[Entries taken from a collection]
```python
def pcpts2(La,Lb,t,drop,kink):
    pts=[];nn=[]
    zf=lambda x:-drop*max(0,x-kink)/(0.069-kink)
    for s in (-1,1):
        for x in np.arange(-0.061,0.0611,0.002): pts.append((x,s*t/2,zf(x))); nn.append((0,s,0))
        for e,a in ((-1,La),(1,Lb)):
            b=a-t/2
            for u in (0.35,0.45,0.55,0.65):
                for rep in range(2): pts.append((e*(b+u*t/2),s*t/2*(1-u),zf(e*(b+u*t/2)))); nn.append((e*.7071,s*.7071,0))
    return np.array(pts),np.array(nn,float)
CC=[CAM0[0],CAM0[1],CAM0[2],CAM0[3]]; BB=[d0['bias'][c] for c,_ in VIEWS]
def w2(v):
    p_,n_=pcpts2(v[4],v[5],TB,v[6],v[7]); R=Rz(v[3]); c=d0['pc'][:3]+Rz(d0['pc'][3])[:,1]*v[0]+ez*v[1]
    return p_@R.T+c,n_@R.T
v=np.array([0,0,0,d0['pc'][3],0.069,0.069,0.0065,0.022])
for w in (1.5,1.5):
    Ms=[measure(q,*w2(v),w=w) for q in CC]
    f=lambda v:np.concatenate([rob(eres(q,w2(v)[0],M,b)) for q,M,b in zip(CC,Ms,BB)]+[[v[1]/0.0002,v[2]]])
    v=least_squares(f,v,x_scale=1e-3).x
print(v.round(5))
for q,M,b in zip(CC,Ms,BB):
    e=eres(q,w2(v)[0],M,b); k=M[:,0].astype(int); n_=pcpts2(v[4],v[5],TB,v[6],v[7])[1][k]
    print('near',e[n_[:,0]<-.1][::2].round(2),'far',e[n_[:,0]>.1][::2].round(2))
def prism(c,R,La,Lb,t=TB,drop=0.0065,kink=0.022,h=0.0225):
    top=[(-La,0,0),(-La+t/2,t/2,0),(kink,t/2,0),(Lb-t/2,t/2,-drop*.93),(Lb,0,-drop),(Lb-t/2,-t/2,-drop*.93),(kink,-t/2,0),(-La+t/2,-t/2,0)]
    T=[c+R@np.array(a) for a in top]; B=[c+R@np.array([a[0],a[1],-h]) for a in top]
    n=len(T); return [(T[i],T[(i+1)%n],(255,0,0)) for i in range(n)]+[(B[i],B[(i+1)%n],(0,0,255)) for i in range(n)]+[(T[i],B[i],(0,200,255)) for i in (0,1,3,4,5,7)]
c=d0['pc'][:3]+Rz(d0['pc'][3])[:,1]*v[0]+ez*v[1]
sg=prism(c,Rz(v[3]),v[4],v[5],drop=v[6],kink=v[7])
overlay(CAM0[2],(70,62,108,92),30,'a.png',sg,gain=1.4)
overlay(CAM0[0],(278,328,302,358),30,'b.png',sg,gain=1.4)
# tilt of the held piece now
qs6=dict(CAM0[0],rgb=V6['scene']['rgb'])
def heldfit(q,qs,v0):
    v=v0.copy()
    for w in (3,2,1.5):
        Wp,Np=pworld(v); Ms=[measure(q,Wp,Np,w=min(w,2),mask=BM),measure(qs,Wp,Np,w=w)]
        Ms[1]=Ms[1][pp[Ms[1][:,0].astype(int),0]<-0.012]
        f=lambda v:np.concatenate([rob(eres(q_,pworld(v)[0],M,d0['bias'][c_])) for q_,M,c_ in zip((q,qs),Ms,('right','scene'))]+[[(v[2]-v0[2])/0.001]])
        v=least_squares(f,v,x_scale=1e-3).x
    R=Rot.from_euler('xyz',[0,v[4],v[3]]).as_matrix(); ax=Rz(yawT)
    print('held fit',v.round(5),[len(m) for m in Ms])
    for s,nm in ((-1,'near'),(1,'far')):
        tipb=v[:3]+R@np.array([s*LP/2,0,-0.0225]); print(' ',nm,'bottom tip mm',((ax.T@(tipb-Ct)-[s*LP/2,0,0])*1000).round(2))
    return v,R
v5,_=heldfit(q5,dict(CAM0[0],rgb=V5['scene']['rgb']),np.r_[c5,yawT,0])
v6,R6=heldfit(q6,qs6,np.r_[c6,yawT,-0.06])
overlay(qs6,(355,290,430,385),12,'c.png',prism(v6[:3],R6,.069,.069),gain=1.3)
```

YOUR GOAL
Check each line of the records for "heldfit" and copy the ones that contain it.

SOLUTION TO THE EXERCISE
def heldfit(q,qs,v0):
v5,_=heldfit(q5,dict(CAM0[0],rgb=V5['scene']['rgb']),np.r_[c5,yawT,0])
v6,R6=heldfit(q6,qs6,np.r_[c6,yawT,-0.06])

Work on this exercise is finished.